Let us distinguish between criticism of Israel based on facts, logic,
law, and ethics, and criticism based on prejudice. Let us distinguish
between criticism of some policy here or there, and criticism that
would undermine Israel’s survival. Freeman’s and the Times’ are based
on prejudice against Israel and its survival. To add insult to
injury, the Times pretends that its criticism of Israel is in the
national interest both of Israel and of the US.
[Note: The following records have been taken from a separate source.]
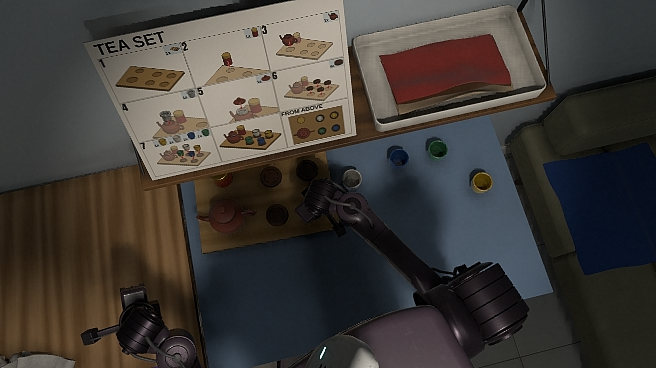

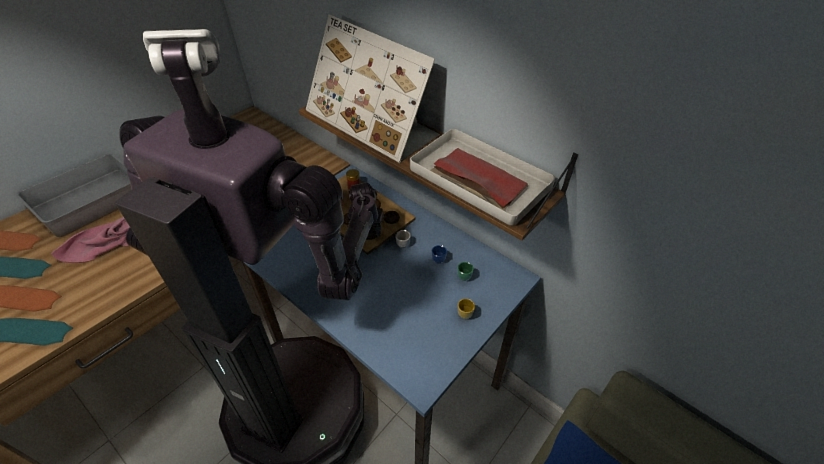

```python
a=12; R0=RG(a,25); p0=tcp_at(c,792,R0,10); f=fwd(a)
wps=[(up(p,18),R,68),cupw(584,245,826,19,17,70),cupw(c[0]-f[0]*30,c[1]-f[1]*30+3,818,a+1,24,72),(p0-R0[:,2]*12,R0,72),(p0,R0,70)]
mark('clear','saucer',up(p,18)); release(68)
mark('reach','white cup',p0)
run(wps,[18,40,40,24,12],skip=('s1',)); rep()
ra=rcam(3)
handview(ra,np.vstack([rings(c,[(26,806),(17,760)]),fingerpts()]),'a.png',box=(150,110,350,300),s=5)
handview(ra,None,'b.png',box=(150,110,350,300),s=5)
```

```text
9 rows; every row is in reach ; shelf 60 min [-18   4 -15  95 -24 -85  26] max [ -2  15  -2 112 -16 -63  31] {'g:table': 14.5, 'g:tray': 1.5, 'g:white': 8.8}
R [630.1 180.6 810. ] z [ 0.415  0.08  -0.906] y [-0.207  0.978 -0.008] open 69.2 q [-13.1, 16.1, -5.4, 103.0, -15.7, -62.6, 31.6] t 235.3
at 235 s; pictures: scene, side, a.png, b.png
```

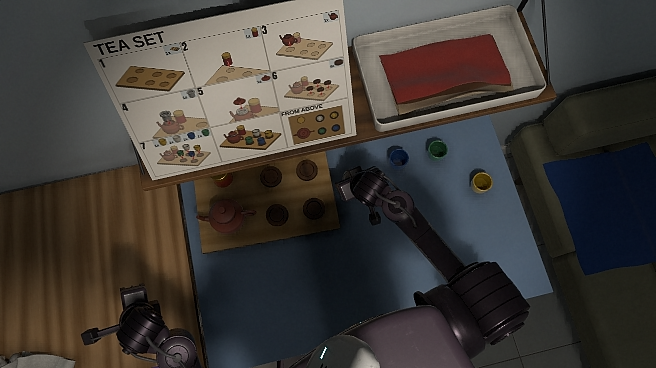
No, that criticism would take from Israel and give to the Arab
aggressors, leaving Israel non-viable and with indefensible borders
(as I’ve discussed in many articles). The first result of this would
be to boost jihad morale and power. The second result would be to get
Israel destroyed. The result of that would be to deprive the US of a
strong ally and to enable jihadists to consolidate their region
against the US.

Freeman’s final statement hints at a warped anti-Zionist record, which
is not suitable for a national security adviser to the President.
Therefore, the earlier defense of him, as being the victim of
politics, is misleading. A misleading statement should not be allowed
to stand unchallenged. Readers would have to peruse the whole
article, to find, at the end, the Freeman statement that hints that
the criticism of him is what is reasonable, not his criticism of
Israel.

To allege that Jimmie Carter “has sometimes been critical of Israel”
is extreme journalistic distortion. Carter devotes books to
deliberately false claims against Israel so defamatory as to support
efforts to dismantle or destroy the Jewish state. Carter raves. His
book reviewers don’t. The Times’ understatement is disgracefully
deceptive. What an insight that gives into the paper’s own bias!
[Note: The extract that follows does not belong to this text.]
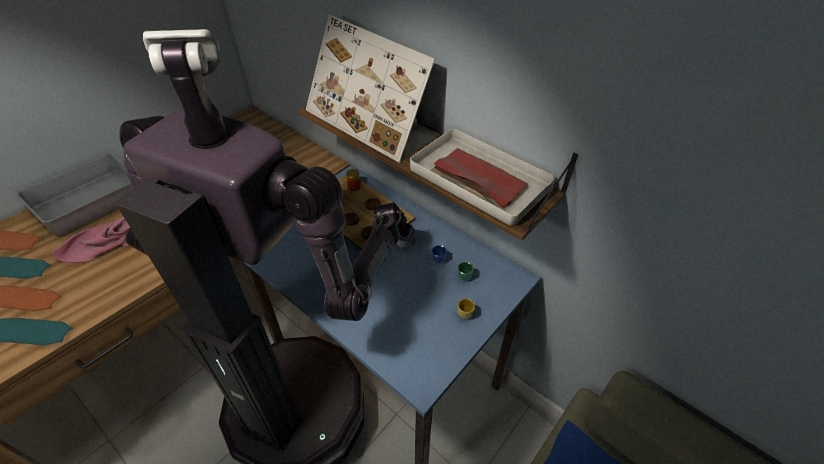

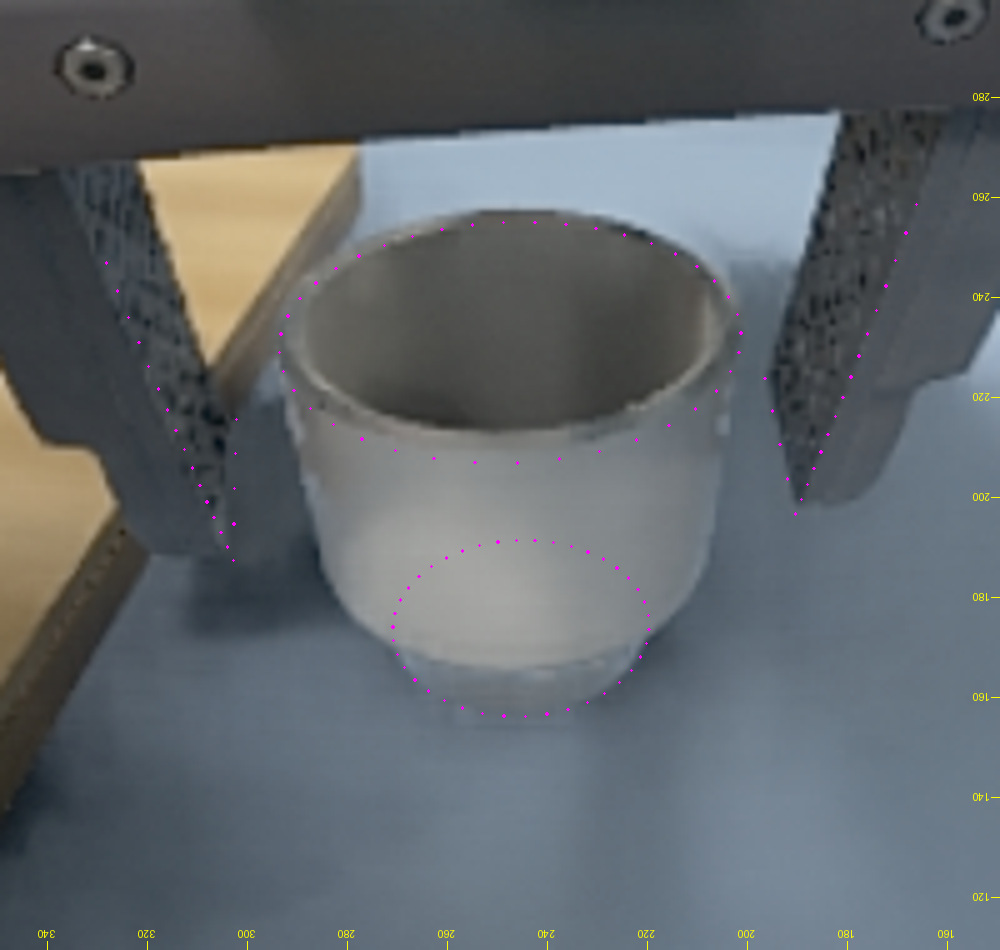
Many former US diplomats who served in Arab states retire to serve
Arab states. A Saudi prince boasted that while in the US employ,
those diplomats and their successors learn to accommodate to Saudi
views, to they can retire to cushy jobs. In other words, S. Arabia
indirectly but consciously bribes the State Dept.. That’s a serious
subversion, which the Times, ostensibly pro-American, should be
exposing. We should be questioning how pro-American is the State
Dept., due to its biased agenda and its short-sightedness.
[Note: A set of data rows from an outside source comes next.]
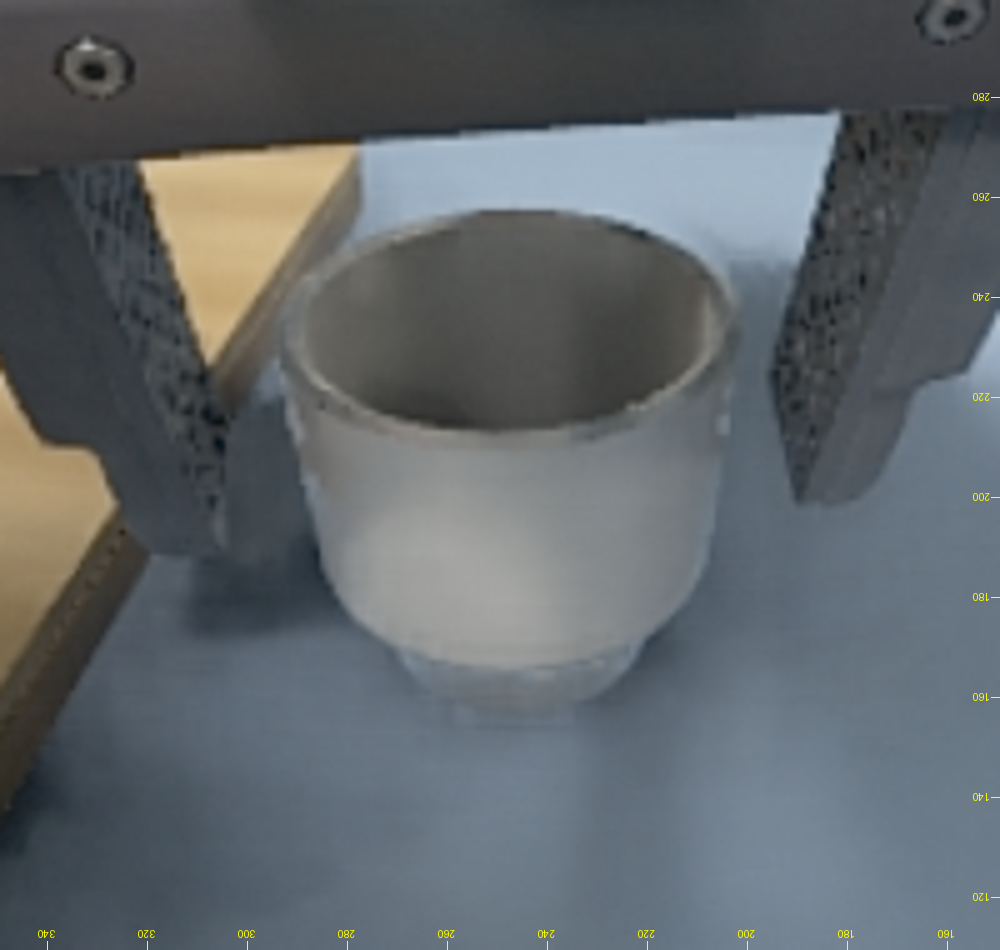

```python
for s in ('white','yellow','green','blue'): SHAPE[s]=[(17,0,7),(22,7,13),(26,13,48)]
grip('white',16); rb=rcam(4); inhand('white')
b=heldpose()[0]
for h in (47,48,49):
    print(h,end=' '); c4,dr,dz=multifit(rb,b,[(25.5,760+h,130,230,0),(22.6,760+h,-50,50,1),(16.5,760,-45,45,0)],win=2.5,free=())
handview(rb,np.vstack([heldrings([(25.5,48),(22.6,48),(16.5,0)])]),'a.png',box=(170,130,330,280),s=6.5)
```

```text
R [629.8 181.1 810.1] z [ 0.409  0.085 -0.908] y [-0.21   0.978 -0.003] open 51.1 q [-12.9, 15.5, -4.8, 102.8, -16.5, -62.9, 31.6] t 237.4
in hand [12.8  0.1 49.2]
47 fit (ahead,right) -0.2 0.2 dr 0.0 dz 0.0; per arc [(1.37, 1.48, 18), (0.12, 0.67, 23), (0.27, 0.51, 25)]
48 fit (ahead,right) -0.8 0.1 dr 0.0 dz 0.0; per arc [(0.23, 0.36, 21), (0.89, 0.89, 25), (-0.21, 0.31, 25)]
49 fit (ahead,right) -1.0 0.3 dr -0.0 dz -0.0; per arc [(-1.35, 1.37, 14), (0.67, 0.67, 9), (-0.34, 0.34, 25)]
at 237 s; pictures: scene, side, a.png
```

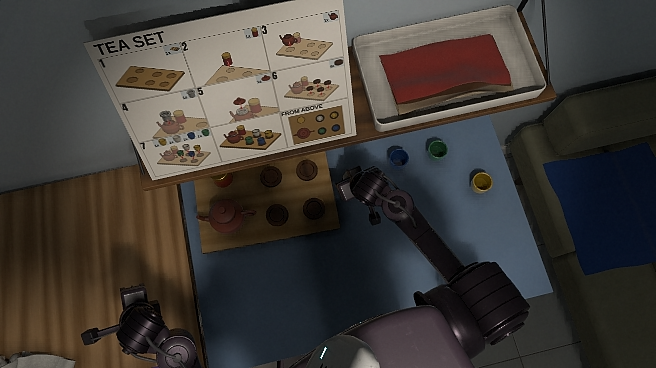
On the other hand, there is a type of criticism of Israel that is
censored. One almost never finds it in the Times. That criticism is
Jewish nationalist or patriotic Israeli. That criticism finds that
the rulers of Israel have defeatist policies and oppress their own,
Jewish people. Thus the real censorship is of views from Jews loyal
to the US and Israel, who see Israel’s policies as appeasement of the
Arabs and of the State Dept. and as leading to Israel’s demise.

I criticize Israeli policies the dissident way. I criticize its
failure to enforce the law against Arab rioting, land seizure, illegal
building, illegal immigration, destruction of ancient Jewish artifacts
on the Temple Mount. I criticize its preferences for Arab college and
civil service admission, its subsidies on Arab non-citizen residents
of Jerusalem and its arrests of Israelis who criticize those
policies.

What do the Times and State Dept. say Israel should do about illegal
Arab building? They say Israel should ignore it. Case closed!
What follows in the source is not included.